Surtout, « il résulte des termes du code général des impôts que les notions de ‘réserves’ et ‘bénéfices’ sont des notions comptables. Dès lors, il n’y a pas lieu de considérer qu’un bénéfice [différent] devrait être calculé, sur le plan fiscal, en comptabilisant les titres apportés à une valeur différente de celle qu’ils ont au bilan de la société ». Pour les juges d’appel, « le ministre n’est pas fondé à soutenir que les titres apportés auraient dû être comptabilisés à leur valeur d’origine ».
Mais ce raisonnement a été contredit par le Conseil d’Etat. Les juges du Palais Royal ont estimé que la cour d’appel a « commis une erreur de droit » dans le calcul des apports initiaux. Ils ont ainsi suivi les conclusions du rapporteur public, qui avaient été révélées par Glitz .
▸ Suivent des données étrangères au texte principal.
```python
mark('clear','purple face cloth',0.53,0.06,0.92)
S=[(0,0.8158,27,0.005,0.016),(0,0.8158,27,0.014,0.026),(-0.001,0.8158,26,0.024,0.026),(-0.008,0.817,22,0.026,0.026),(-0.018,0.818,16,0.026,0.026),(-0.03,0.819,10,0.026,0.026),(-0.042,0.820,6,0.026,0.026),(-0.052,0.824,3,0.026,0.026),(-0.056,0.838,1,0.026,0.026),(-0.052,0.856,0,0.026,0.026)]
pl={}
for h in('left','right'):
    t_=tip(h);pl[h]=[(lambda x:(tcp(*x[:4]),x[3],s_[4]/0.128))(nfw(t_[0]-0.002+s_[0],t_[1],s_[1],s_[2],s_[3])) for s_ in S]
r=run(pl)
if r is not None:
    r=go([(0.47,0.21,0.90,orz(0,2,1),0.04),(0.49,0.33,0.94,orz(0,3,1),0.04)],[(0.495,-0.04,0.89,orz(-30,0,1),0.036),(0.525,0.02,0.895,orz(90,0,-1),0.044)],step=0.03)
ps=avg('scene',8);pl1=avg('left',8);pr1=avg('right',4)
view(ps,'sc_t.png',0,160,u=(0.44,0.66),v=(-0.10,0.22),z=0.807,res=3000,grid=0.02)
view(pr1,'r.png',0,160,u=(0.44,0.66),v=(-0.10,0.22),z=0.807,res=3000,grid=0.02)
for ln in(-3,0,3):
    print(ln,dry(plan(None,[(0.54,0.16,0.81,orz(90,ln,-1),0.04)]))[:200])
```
Contacté, LVMH n’a pas répondu.
[*] LVMH appartient à 42 % à Christian Dior SE, qui elle-même appartient à 96 % à Financière Agache, qui elle-même appartient à 96 % à Agache SE, qui appartient à :
- la société belge Pilinvest Investissement (38,4 % en usufruit viager), détenue par Bernard Arnault
- la société belge Pilinvest Participations (26,5 %), détenue par Bernard Arnault
- la société belge Belholding Belgium (16,1 %), détenue par la holding luxembourgeoise Delcia, qui appartiendrait aux holdings luxembourgeoises Sophiz et Sanderson International, elles-mêmes filiales d’Agache SE
- la société luxembourgeoise Scheffer Participations (5,41 %)
- la société française Coromandel (2,26 % fin 2018), qui appartient à Financière Agache.